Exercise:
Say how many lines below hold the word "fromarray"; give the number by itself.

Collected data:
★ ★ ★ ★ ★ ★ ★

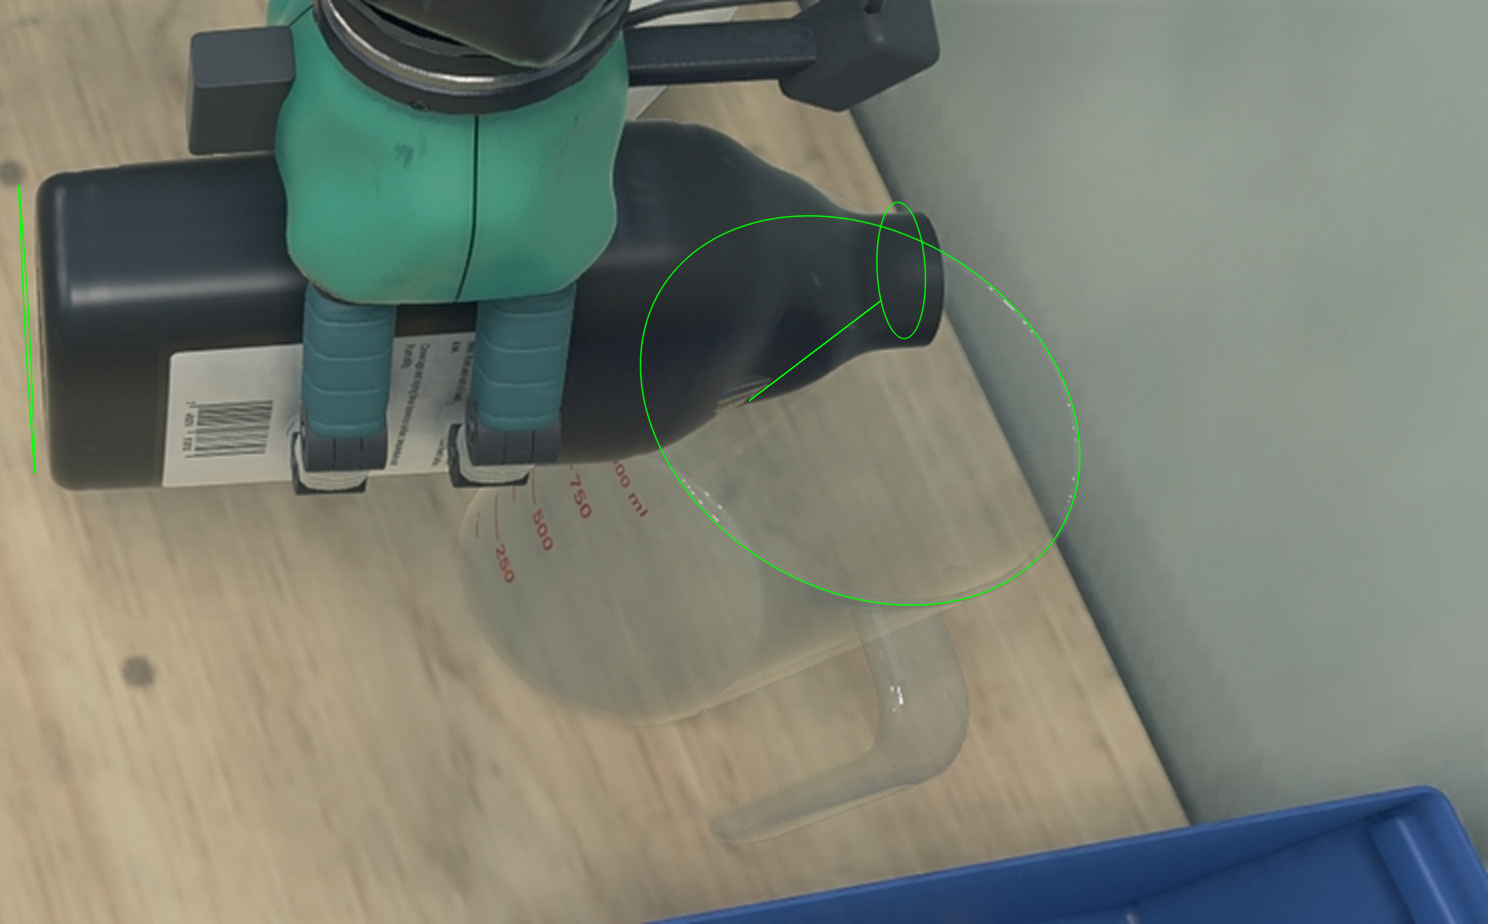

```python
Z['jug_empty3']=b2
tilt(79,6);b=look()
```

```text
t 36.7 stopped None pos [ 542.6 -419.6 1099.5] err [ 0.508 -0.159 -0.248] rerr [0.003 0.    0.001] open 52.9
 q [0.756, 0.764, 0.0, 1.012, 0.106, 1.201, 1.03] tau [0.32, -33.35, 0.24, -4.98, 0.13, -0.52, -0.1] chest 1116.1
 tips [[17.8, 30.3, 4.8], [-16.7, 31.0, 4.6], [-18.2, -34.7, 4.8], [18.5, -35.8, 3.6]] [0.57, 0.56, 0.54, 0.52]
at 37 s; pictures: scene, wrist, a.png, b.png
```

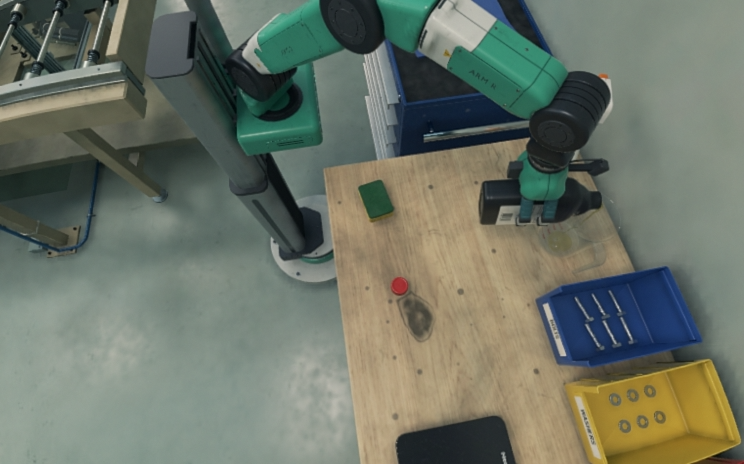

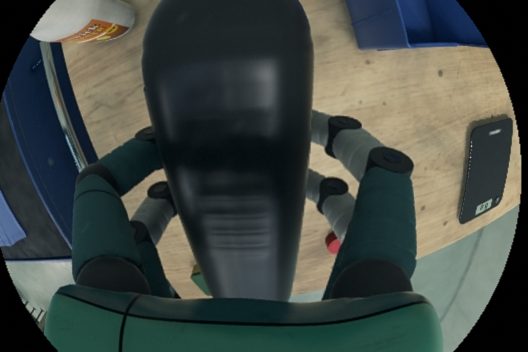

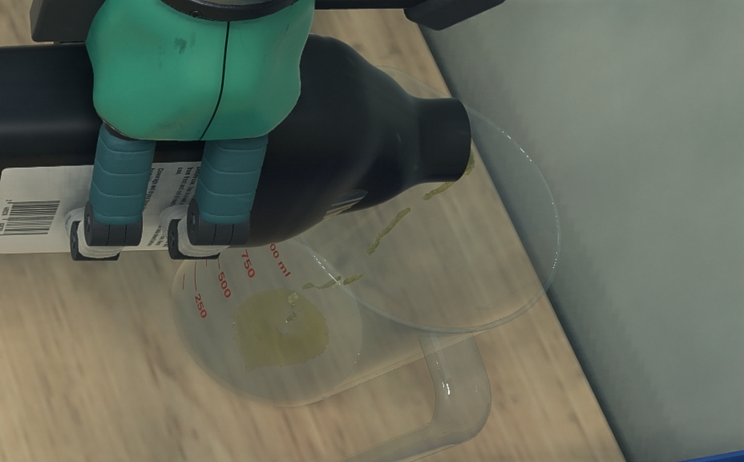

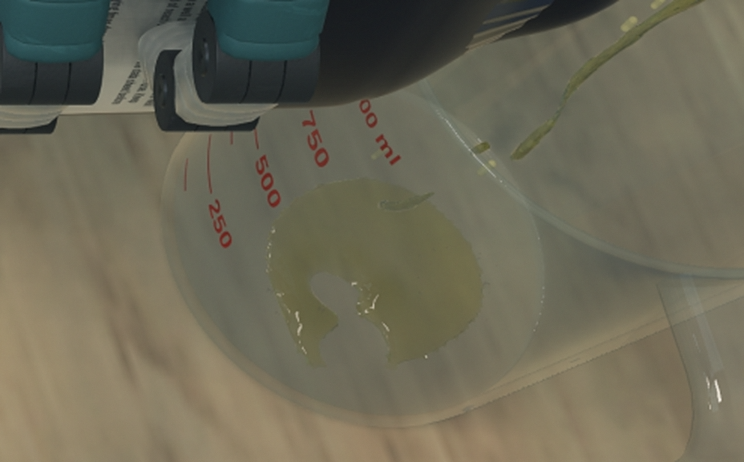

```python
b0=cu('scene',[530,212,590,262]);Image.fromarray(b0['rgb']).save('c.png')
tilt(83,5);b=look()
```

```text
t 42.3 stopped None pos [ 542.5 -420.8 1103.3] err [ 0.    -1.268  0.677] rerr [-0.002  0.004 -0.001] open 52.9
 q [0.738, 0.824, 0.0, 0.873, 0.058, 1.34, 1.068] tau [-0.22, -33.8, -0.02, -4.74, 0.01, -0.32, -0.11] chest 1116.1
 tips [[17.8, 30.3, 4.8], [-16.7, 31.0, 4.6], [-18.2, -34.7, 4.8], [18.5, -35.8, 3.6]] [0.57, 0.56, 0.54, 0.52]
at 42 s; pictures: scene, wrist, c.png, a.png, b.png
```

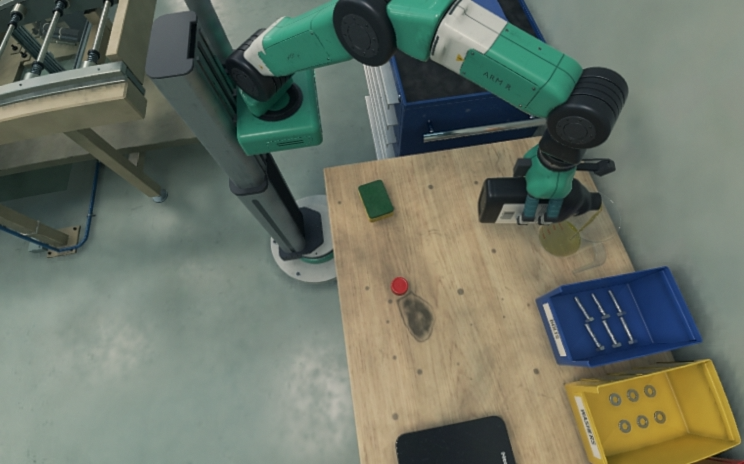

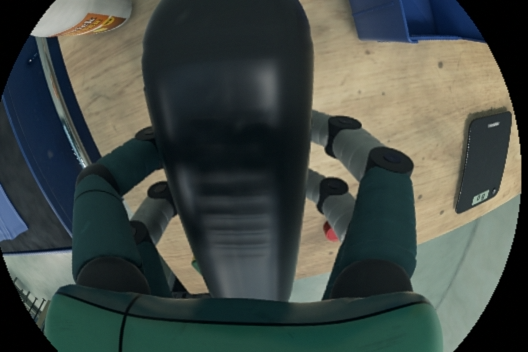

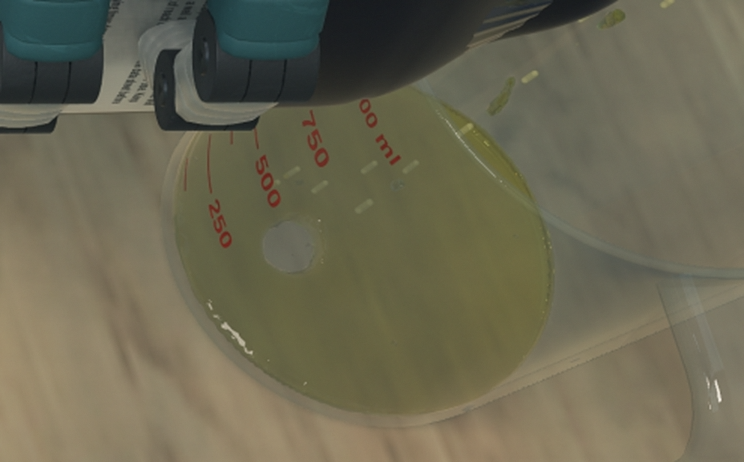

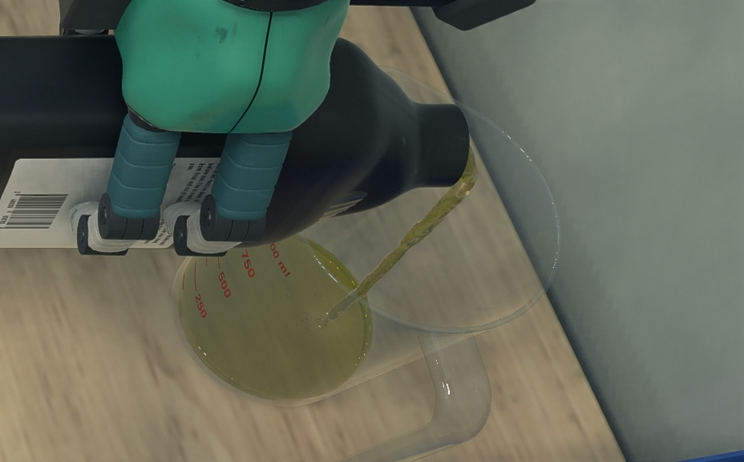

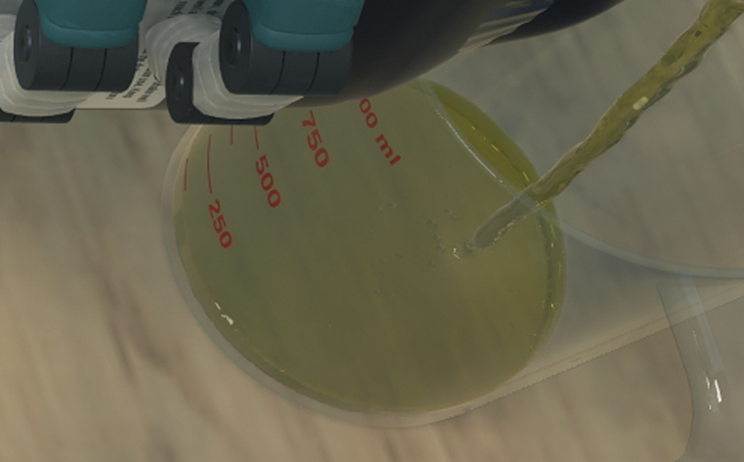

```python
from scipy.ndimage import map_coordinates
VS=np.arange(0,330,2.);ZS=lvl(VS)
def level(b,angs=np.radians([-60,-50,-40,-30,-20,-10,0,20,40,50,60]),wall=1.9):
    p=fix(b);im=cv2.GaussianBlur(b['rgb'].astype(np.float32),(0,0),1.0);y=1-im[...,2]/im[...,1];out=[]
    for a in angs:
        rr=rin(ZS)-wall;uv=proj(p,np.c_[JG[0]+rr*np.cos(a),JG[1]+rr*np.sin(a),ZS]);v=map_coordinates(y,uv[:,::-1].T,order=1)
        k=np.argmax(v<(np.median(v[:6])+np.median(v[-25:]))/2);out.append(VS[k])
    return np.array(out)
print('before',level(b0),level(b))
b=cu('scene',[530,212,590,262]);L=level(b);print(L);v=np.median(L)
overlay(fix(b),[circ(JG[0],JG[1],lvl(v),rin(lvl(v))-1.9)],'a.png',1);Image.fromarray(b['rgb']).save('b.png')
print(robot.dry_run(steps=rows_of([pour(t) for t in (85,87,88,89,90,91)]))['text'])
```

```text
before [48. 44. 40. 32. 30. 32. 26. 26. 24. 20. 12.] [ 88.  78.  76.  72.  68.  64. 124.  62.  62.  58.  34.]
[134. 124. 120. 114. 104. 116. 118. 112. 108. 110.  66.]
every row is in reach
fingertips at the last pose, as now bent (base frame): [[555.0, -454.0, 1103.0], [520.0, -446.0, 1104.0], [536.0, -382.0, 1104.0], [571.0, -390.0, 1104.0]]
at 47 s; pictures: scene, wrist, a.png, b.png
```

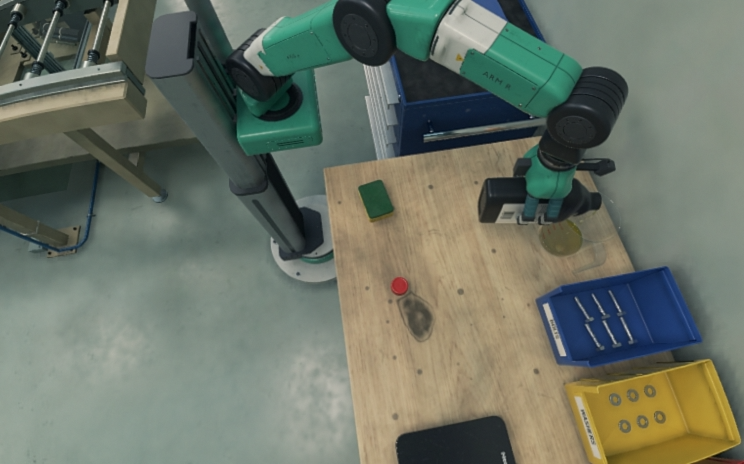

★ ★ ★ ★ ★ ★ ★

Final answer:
2